It is a strange fact that light literature concerned itself more with these grave questions. The rites of the exotic religions stimulated the imagination of the satirists, and the pomp of the festivities furnished the novelists with brilliant descriptive matter. Juvenal laughs at the mortifications of the devotees of Isis; in his Necromancy Lucian parodies the interminable purifications of the magi, and in the Metamorphoses Apuleius relates the various scenes of an initiation into the mysteries of Isis with the fervor of a neophyte and {14} the studied refinement of a rhetorician. But as a rule we find only incidental remarks and superficial observations in the authors. Not even the precious treatise On the Syrian Goddess, in which Lucian tells of a visit to the temple of Hierapolis and repeats his conversation with the priests, has any depth. What he relates is the impression of an intelligent, curious and above all an ironical traveler.[19]
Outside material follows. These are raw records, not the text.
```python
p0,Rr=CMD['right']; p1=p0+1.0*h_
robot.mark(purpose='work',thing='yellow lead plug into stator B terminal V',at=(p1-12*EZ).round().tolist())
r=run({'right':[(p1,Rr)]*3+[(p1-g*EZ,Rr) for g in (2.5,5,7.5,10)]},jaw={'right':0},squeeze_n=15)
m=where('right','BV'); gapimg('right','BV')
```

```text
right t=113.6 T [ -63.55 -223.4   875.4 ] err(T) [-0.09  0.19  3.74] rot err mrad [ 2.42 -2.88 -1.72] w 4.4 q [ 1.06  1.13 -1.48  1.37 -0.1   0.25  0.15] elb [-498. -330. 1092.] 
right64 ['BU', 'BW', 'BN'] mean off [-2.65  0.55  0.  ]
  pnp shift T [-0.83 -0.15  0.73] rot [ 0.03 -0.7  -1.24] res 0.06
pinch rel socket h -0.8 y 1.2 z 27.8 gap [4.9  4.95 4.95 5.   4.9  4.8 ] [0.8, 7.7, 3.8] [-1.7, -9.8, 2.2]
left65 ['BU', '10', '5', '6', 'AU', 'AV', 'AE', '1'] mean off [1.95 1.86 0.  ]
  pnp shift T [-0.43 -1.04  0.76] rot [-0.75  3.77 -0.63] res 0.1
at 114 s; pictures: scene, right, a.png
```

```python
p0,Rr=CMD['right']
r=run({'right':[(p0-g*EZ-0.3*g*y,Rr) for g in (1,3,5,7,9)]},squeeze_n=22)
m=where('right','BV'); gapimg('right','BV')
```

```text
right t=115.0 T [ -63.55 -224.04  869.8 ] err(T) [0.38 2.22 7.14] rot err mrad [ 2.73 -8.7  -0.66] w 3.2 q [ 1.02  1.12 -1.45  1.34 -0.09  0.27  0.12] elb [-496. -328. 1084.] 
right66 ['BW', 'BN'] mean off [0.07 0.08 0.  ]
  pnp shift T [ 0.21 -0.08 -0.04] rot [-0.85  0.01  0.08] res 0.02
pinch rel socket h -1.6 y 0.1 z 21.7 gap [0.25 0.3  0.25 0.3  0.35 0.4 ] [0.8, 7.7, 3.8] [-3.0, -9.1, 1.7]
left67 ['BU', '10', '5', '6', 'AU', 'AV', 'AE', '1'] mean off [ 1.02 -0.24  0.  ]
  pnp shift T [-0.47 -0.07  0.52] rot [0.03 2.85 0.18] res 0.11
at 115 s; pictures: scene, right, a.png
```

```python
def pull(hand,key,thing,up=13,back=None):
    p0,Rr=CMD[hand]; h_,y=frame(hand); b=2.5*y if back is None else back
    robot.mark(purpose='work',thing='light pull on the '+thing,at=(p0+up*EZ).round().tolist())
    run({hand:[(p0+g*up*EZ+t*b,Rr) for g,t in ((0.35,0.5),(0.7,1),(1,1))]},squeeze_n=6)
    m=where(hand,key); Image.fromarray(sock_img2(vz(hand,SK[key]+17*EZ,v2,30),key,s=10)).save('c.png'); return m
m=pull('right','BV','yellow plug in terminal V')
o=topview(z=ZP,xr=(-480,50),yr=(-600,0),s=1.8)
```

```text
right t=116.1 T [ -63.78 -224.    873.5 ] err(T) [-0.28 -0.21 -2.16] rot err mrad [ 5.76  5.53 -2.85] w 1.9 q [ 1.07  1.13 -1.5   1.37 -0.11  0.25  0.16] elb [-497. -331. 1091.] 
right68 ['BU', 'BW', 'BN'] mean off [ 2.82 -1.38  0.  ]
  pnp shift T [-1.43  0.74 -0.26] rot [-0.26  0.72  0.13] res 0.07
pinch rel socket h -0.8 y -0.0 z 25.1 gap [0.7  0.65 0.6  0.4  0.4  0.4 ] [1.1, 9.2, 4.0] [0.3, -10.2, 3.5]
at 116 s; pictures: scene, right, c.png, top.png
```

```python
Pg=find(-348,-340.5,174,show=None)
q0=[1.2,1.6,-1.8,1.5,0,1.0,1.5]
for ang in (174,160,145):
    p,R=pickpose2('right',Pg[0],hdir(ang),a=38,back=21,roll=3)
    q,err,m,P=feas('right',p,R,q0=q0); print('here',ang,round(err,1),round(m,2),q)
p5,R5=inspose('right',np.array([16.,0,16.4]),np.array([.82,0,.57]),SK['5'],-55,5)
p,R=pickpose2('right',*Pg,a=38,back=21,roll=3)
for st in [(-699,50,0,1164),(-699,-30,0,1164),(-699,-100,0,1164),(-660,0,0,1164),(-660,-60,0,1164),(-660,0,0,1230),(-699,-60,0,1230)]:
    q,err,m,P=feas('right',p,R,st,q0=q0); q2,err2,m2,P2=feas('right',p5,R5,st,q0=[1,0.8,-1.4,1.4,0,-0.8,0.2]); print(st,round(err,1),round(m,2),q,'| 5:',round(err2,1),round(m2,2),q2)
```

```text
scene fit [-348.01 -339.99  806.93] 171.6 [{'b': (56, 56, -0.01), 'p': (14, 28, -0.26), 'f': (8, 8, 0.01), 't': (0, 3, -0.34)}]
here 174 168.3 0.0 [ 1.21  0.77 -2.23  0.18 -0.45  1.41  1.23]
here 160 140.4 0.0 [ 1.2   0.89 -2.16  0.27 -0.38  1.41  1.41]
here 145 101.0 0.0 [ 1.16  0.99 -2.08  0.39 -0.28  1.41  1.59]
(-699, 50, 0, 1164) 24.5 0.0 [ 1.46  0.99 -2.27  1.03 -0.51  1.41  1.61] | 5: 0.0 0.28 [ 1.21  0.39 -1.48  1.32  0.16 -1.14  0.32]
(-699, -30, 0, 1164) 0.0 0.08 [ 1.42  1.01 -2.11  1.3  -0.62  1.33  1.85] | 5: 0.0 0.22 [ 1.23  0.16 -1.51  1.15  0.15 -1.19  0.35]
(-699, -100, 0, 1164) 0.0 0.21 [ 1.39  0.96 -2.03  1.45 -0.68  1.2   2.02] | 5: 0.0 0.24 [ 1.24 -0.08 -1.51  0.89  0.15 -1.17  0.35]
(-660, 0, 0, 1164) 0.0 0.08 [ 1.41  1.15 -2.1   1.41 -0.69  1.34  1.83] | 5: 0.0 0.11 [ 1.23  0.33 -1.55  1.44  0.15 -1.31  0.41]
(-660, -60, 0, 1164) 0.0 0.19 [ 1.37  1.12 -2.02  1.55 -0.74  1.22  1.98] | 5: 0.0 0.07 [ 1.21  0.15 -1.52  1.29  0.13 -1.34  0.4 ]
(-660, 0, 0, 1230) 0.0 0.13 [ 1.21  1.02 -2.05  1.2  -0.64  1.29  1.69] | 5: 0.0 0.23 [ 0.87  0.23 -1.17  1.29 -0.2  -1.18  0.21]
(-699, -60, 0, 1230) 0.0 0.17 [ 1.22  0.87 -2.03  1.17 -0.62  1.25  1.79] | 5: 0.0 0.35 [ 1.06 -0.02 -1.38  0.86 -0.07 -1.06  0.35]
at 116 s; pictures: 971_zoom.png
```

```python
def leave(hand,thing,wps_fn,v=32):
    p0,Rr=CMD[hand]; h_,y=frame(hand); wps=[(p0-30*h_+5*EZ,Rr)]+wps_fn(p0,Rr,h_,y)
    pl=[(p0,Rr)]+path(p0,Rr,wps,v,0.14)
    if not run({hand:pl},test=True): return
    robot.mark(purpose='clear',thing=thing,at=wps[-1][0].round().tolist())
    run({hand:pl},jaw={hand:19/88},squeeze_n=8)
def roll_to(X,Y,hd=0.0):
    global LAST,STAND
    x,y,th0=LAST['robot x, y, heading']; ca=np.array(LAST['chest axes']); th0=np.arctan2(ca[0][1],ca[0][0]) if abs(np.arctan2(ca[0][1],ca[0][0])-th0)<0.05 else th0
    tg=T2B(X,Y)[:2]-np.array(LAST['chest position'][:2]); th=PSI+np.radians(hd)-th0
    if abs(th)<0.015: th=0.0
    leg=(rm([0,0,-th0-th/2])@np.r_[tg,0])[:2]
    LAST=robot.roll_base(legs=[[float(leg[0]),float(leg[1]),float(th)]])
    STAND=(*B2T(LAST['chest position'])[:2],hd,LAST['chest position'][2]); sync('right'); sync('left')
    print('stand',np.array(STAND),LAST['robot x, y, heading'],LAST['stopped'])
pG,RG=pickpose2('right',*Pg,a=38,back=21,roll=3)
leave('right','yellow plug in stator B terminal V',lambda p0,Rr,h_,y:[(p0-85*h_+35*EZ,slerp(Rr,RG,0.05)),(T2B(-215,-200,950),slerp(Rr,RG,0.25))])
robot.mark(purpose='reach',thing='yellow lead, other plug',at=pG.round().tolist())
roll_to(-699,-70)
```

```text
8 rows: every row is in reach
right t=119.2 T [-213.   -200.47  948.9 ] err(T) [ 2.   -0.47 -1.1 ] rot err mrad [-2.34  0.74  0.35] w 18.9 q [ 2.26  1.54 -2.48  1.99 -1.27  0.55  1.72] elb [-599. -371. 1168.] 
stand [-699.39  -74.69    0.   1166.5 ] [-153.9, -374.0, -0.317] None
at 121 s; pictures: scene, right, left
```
In order to obtain a more perfect initiation and a less fragmentary insight into the doctrines taught by the Oriental religions, we are compelled to turn to two kinds of testimony, inspired by contrary tendencies, but equally suspicious: the testimony of the philosophers, and that of the fathers of the church. The Stoics and the Platonists frequently took an interest in the religious beliefs of the barbarians, and it is to them that we are indebted for the possession of highly valuable data on this subject. Plutarch's treatise Isis and Osiris is a source whose importance is appreciated even by Egyptologists, whom it aids in reconstructing the legends of those divinities.[20] But the philosophers very seldom expounded foreign doctrines objectively and for their own sake. They embodied them in their systems as a means of proof or illustration; they surrounded them with personal exegesis or drowned them in transcendental commentaries; in short, they claimed to discover their own ideas in them. It is always difficult and sometimes impossible to distinguish the dogmas from the self-confident interpretations which are usually as incorrect as possible.

The writings of the ecclesiastical authors, although prejudiced, are very fertile sources of information, but in perusing them one must guard against another kind {15} of error. By a peculiar irony of fate those controversialists are to-day in many instances our only aid in reviving the idolatry they attempted to destroy. Although the Oriental religions were the most dangerous and most persistent adversaries of Christianity, the works of the Christian writers do not supply as abundant information as one might suppose. The reason for this is that the fathers of the church often show a certain reserve in speaking of idolatry, and affect to recall its monstrosities only in guarded terms. Moreover, as we shall see later on,[21] the apologists of the fourth century were frequently behind the times as to the evolution of doctrines, and drawing on literary tradition, from epicureans and skeptics, they fought especially the beliefs of the ancient Grecian and Italian religions that had been abolished or were dying out, while they neglected the living beliefs of the contemporary world.

Some of these polemicists nevertheless directed their attacks against the divinities of the Orient and their Latin votaries. Either they derived their information from converts or they had been pagans themselves during their youth. This was the case with Firmicus Maternus who has written a bad treatise on astrology and finally fought the Error of the Profane Religions. However, the question always arises as to how much they can have known of the esoteric doctrines and the ritual ceremonies, the secret of which was jealously guarded. They boast so loudly of their power to disclose these abominations, that they incur the suspicion that the discretion of the initiates baffled their curiosity. In addition they were too ready to believe all the calumnies that were circulated against the pagan mysteries, {16} calumnies directed against occult sects of all times and against the Christians themselves.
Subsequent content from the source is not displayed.